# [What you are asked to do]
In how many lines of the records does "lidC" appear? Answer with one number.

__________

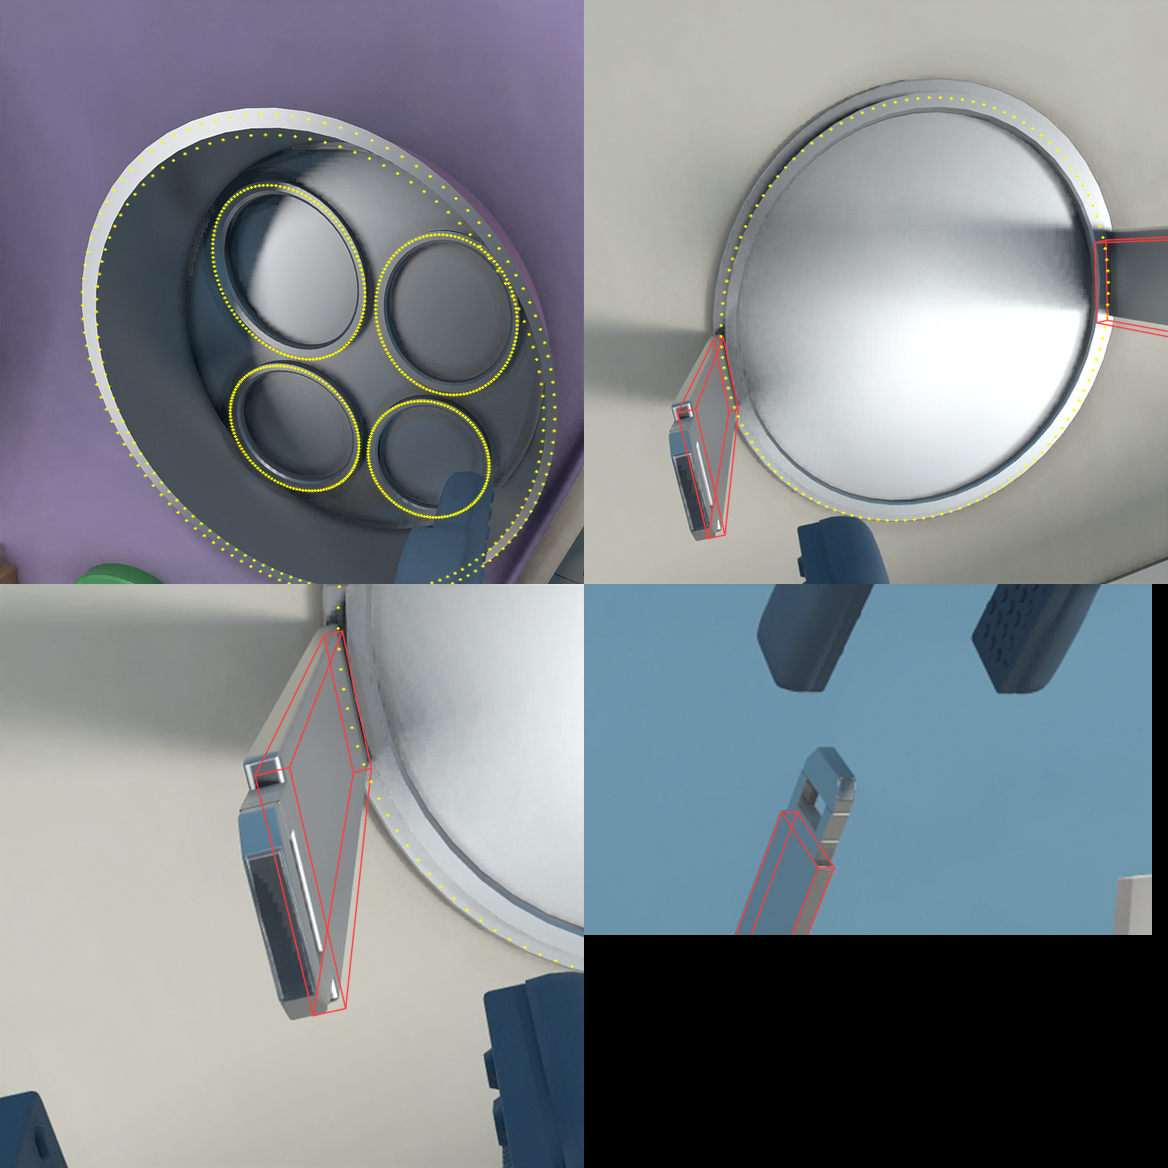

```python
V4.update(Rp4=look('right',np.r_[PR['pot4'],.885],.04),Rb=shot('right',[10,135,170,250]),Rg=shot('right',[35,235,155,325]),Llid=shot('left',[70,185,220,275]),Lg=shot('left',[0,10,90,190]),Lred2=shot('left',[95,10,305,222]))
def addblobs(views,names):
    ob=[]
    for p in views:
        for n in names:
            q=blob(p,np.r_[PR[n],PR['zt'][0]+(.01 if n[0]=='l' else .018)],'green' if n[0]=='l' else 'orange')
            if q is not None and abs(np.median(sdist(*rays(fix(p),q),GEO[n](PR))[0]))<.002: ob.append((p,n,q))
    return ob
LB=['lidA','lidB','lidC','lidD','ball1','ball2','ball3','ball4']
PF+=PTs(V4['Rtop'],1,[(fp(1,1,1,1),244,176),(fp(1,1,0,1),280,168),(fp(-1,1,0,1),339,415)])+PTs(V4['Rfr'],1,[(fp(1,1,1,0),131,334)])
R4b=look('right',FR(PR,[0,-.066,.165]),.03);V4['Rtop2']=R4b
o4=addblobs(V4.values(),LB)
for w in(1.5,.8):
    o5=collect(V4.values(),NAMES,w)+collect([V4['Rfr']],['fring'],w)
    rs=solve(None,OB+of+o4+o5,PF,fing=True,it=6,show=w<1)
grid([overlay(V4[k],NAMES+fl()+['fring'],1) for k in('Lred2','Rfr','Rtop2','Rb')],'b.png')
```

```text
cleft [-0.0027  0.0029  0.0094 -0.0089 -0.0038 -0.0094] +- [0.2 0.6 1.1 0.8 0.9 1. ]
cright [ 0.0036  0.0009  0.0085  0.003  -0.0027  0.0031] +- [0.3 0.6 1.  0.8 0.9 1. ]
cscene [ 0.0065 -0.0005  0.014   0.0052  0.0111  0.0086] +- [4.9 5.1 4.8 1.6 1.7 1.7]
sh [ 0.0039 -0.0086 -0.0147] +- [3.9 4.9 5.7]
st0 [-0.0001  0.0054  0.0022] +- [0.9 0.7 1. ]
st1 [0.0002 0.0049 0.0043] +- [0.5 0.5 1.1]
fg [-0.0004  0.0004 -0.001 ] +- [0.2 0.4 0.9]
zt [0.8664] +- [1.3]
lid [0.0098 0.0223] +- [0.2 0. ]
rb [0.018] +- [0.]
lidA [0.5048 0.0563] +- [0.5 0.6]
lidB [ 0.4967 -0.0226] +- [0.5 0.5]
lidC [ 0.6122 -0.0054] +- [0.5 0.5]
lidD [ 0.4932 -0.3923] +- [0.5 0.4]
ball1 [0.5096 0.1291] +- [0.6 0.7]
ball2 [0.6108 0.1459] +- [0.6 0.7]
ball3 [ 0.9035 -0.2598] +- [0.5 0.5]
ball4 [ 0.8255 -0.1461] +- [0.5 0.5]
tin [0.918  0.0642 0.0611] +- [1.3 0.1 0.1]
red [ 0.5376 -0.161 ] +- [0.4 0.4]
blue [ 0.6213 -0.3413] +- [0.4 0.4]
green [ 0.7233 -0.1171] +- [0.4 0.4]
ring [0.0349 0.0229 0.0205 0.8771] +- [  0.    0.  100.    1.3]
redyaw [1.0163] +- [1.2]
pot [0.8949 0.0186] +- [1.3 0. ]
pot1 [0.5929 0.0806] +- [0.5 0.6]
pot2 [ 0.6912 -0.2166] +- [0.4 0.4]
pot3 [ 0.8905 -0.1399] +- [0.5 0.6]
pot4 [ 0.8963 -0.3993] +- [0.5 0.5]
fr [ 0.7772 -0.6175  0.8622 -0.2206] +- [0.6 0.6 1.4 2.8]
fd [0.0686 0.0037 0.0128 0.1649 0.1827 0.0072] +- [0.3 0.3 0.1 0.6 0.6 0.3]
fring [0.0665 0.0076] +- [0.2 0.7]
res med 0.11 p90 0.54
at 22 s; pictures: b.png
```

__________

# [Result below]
2